Li Qing, Li Shao-ying, Hu Dong-gui, Sun Xiao-fang, Chen Dun-jin, Zhang Cheng, Jiang Wei-ying
Guangzhou Second People's Hospital, Guangzhou Research Institute of Obstetrics and Gynecology, Guangzhou 510150, China.
Beijing Da Xue Xue Bao Yi Xue Ban. 2006 Feb 18;38(1):53-6.
Duchenne and Becker muscular dystrophy (DMD/BMD) is an X-linked lethal recessive disease caused by mutations in the dystrophy gene. There is no efficient treatment for this serious and disabling disease. We established a combination method to detect carriers and perform prenatal diagnosis.

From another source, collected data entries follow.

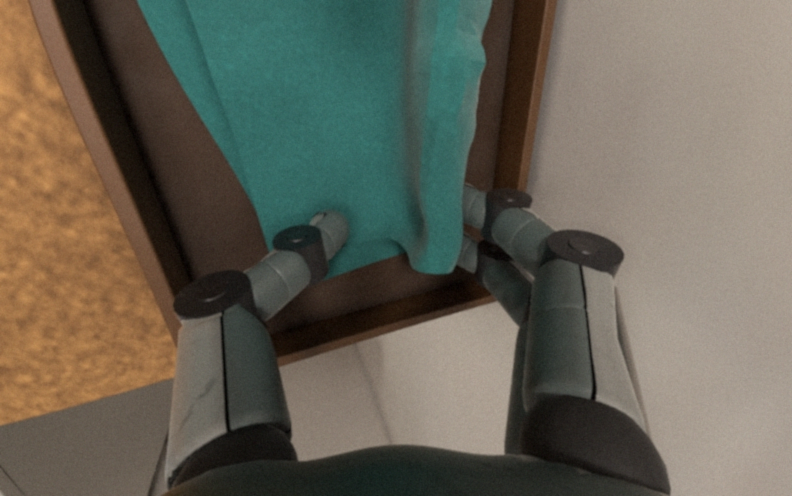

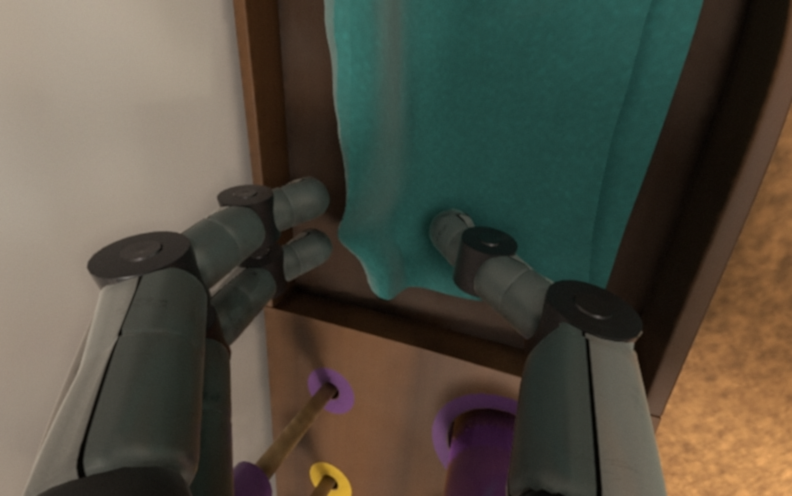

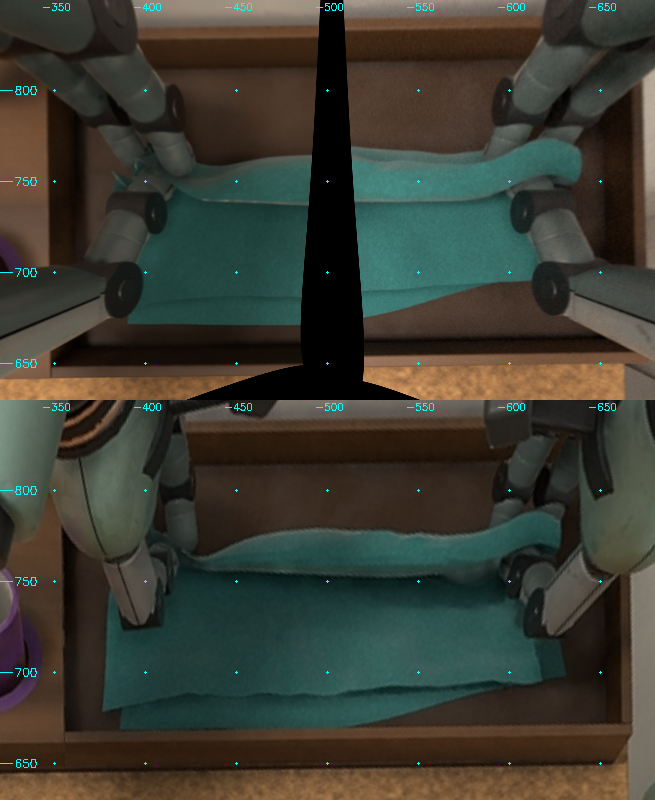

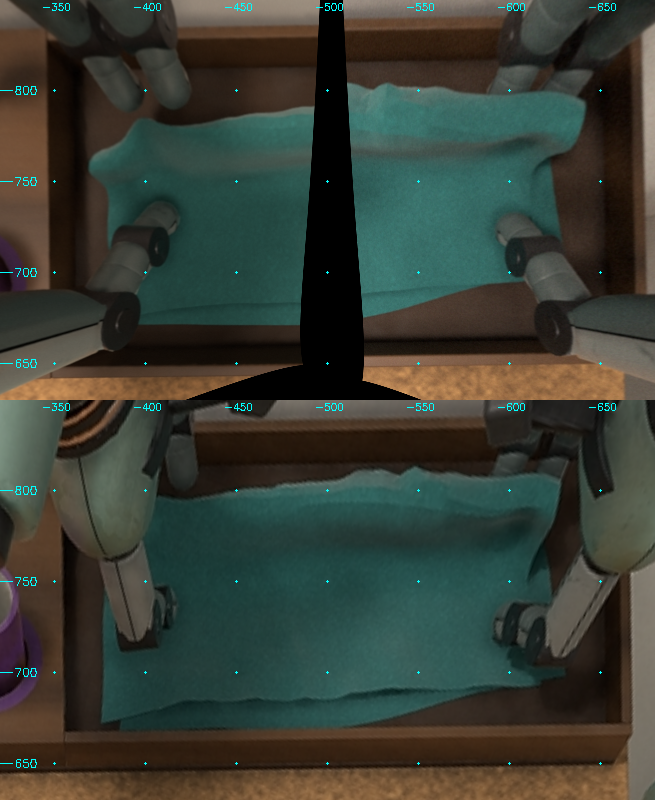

In our study, from 1994 to 2005, using a different combination of 5 methods, including SRY gene amplification, multiplex PCR, multiplex Fluorescence PCR capillary electrophoresis, multiplex ligation-dependent probe amplification (MLPA) and linkage analysis of short tandem repeats (STR), 36 prenatal diagnosis were performed for pregnancies at risk of having a DMD/BMD baby through amniocentesis.
Fourteen out of 21 male fetuses were found to be affected and respective pregnancies were terminated. A combined diagnostic rate of 83% was achieved for 30 cases with deletions, duplications, and non-deletion mutations after tested by more than one method.

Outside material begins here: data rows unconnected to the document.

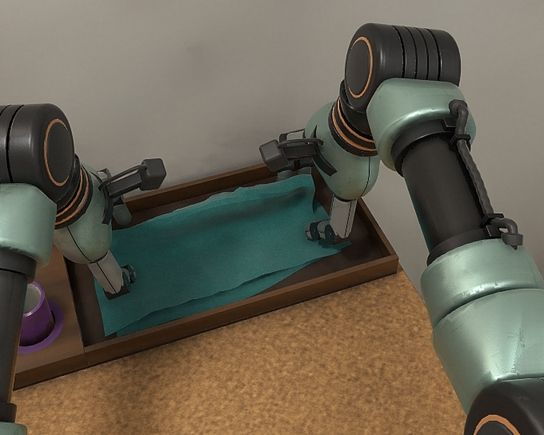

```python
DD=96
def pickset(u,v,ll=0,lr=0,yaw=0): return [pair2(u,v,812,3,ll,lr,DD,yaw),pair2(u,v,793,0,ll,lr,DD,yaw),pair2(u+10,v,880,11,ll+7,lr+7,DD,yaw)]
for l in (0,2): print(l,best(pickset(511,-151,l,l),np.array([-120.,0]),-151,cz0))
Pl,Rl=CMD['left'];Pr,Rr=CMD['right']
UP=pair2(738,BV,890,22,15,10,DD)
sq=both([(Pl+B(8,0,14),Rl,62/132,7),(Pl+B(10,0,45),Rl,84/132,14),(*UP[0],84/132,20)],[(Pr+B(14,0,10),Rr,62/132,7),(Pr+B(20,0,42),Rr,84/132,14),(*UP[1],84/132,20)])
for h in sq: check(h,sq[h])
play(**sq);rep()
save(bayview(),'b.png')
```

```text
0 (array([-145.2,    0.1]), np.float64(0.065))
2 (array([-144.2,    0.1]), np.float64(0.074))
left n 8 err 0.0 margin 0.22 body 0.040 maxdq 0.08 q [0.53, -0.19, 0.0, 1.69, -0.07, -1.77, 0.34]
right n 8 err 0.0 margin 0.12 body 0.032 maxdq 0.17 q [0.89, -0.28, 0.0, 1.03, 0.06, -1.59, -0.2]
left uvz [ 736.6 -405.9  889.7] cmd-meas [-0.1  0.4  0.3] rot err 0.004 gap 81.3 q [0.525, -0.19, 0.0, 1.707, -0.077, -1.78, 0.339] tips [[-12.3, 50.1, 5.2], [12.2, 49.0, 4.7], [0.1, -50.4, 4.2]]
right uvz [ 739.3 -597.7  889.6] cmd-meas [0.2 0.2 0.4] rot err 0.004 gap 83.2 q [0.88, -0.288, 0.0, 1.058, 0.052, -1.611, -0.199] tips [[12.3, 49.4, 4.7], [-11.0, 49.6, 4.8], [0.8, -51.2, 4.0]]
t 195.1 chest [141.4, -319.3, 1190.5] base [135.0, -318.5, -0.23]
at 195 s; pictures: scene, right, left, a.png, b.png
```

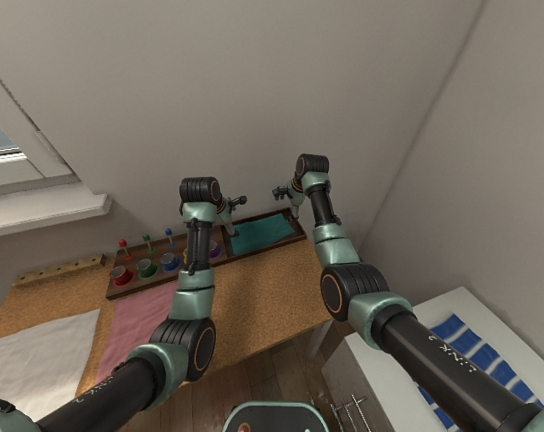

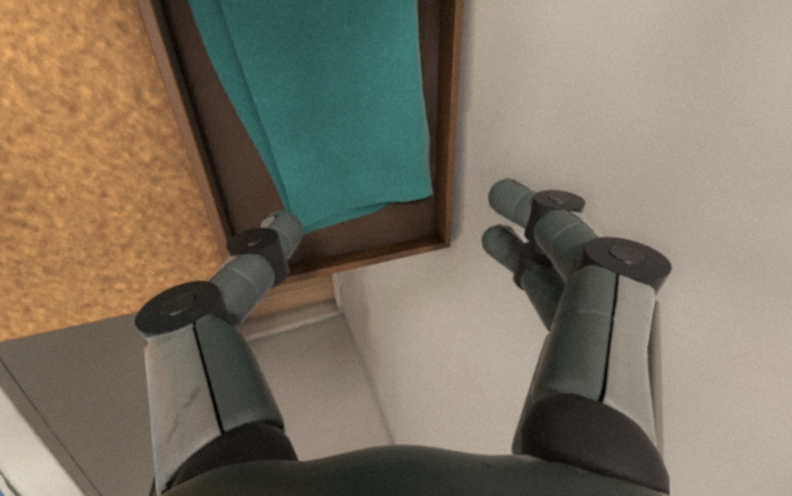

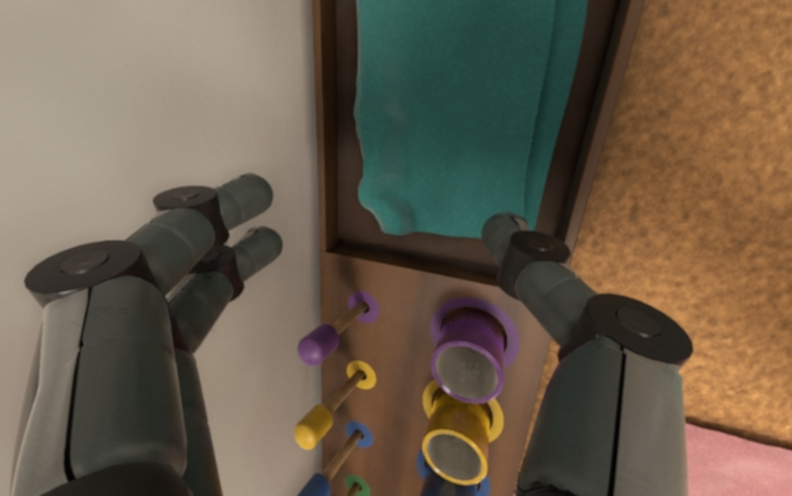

Using a combined method, we can diagnoses patients and carriers in DMD families, and perform prenatal diagnosis for the risk fetus. MLPA provides a simple, rapid and accurate method for deletions and duplications of all the 79 DMD exons. MLPA method for DMD diagnosis is the first report in our country.
杜兴氏和贝克氏肌营养不良症(DMD/BMD)是一种由肌营养不良基因的突变引起的X连锁致死性隐性疾病。对于这种严重且致残的疾病,尚无有效的治疗方法。我们建立了一种联合方法来检测携带者并进行产前诊断。
在我们的研究中,从1994年至2005年,使用包括SRY基因扩增、多重PCR、多重荧光PCR毛细管电泳、多重连接依赖性探针扩增(MLPA)和短串联重复序列(STR)连锁分析这5种方法的不同组合,通过羊膜穿刺术对有生育DMD/BMD患儿风险的妊娠进行了36次产前诊断。
21例男性胎儿中有14例被发现患病,相应妊娠被终止。通过一种以上方法检测后,30例存在缺失、重复和非缺失突变的病例的联合诊断率达到了83%。
使用联合方法,我们能够诊断DMD家族中的患者和携带者,并对有风险的胎儿进行产前诊断。MLPA为所有79个DMD外显子的缺失和重复提供了一种简单、快速且准确的方法。MLPA用于DMD诊断的方法在我国为首报。